Correlation Between KNOT Offshore and Chemours
Can any of the company-specific risk be diversified away by investing in both KNOT Offshore and Chemours at the same time? Although using a correlation coefficient on its own may not help to predict future stock returns, this module helps to understand the diversifiable risk of combining KNOT Offshore and Chemours into the same portfolio, which is an essential part of the fundamental portfolio management process.

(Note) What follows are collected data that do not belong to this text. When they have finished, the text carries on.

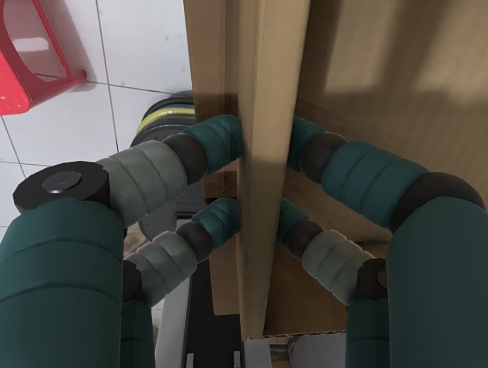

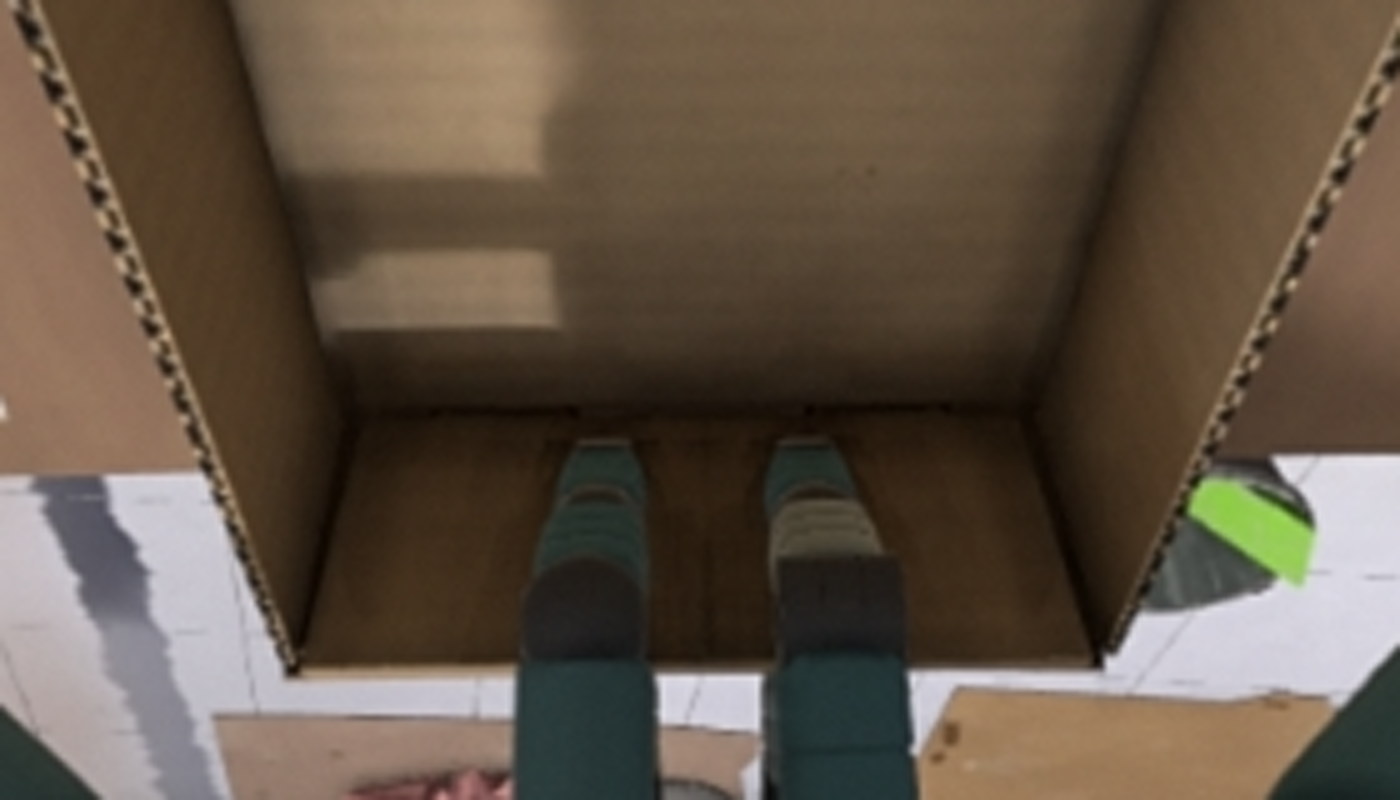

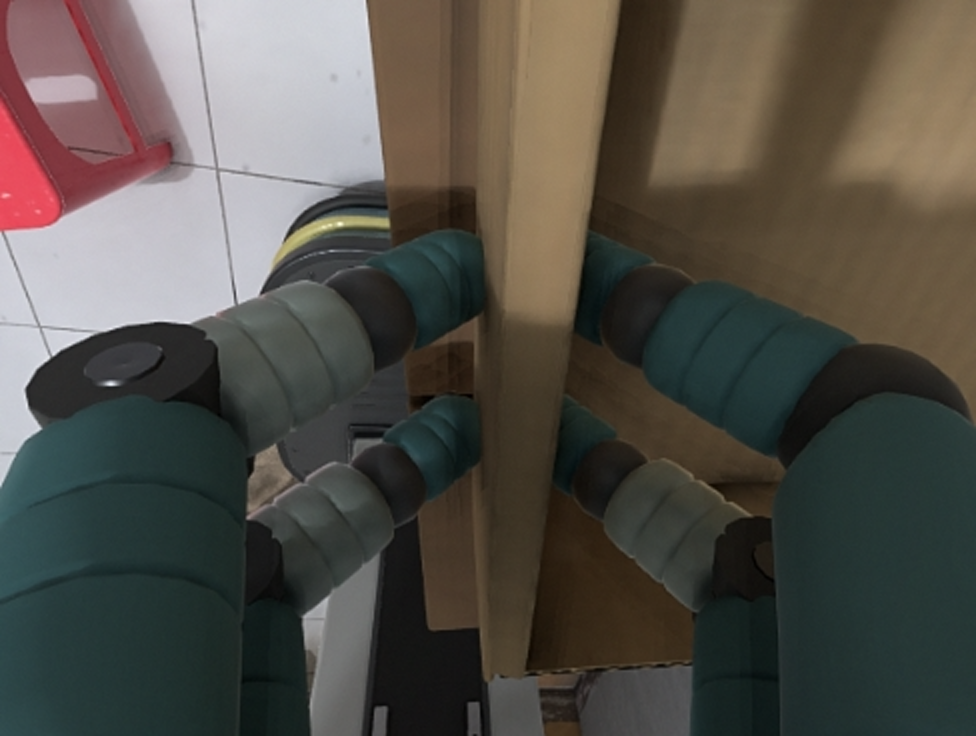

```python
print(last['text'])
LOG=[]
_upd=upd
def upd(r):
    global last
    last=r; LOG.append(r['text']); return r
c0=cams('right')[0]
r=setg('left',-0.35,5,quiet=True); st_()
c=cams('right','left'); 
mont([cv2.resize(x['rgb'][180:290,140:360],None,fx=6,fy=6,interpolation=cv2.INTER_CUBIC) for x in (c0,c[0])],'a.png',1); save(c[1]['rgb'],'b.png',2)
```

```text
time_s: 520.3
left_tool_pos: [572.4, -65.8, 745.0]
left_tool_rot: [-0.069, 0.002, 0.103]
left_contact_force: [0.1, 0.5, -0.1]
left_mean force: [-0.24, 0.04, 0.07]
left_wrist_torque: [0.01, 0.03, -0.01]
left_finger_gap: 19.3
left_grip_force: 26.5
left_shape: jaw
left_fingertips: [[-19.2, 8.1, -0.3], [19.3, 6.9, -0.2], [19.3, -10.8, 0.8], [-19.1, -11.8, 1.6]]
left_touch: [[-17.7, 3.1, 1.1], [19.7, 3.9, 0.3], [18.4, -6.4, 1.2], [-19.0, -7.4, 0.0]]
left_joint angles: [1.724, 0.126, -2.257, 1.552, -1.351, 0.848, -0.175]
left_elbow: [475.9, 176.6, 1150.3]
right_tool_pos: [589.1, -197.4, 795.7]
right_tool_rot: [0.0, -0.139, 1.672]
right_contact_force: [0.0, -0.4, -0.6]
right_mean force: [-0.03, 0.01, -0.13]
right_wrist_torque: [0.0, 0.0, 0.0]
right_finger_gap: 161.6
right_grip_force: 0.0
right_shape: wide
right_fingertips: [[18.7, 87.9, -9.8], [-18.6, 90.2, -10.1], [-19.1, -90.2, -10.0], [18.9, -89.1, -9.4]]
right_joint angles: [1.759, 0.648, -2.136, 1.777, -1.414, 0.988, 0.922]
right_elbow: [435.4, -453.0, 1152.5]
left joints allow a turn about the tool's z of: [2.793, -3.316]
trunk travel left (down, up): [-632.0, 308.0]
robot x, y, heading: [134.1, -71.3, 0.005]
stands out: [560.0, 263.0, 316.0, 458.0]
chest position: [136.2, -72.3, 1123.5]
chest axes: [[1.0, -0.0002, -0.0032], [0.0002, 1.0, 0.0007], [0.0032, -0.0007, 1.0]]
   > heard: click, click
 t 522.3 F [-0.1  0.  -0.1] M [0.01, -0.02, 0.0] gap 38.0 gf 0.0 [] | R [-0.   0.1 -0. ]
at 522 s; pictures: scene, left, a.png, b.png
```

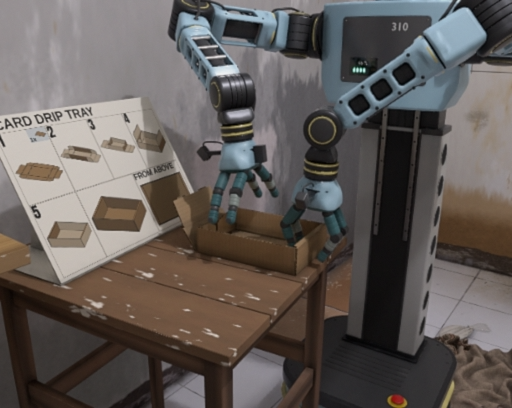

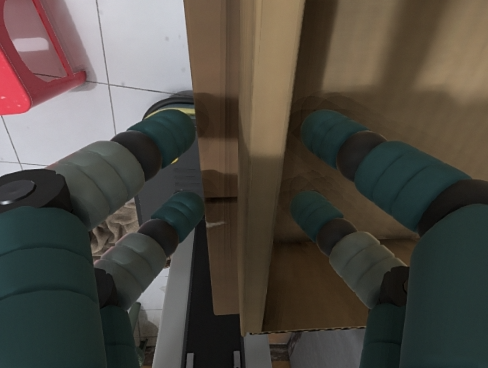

By analyzing existing cross correlation between KNOT Offshore Partners and Chemours Co, you can compare the effects of market volatilities on KNOT Offshore and Chemours and check how they will diversify away market risk if combined in the same portfolio for a given time horizon. You can also utilize pair trading strategies of matching a long position in KNOT Offshore with a short position of Chemours. Check out your portfolio center. Please also check ongoing floating volatility patterns of KNOT Offshore and Chemours.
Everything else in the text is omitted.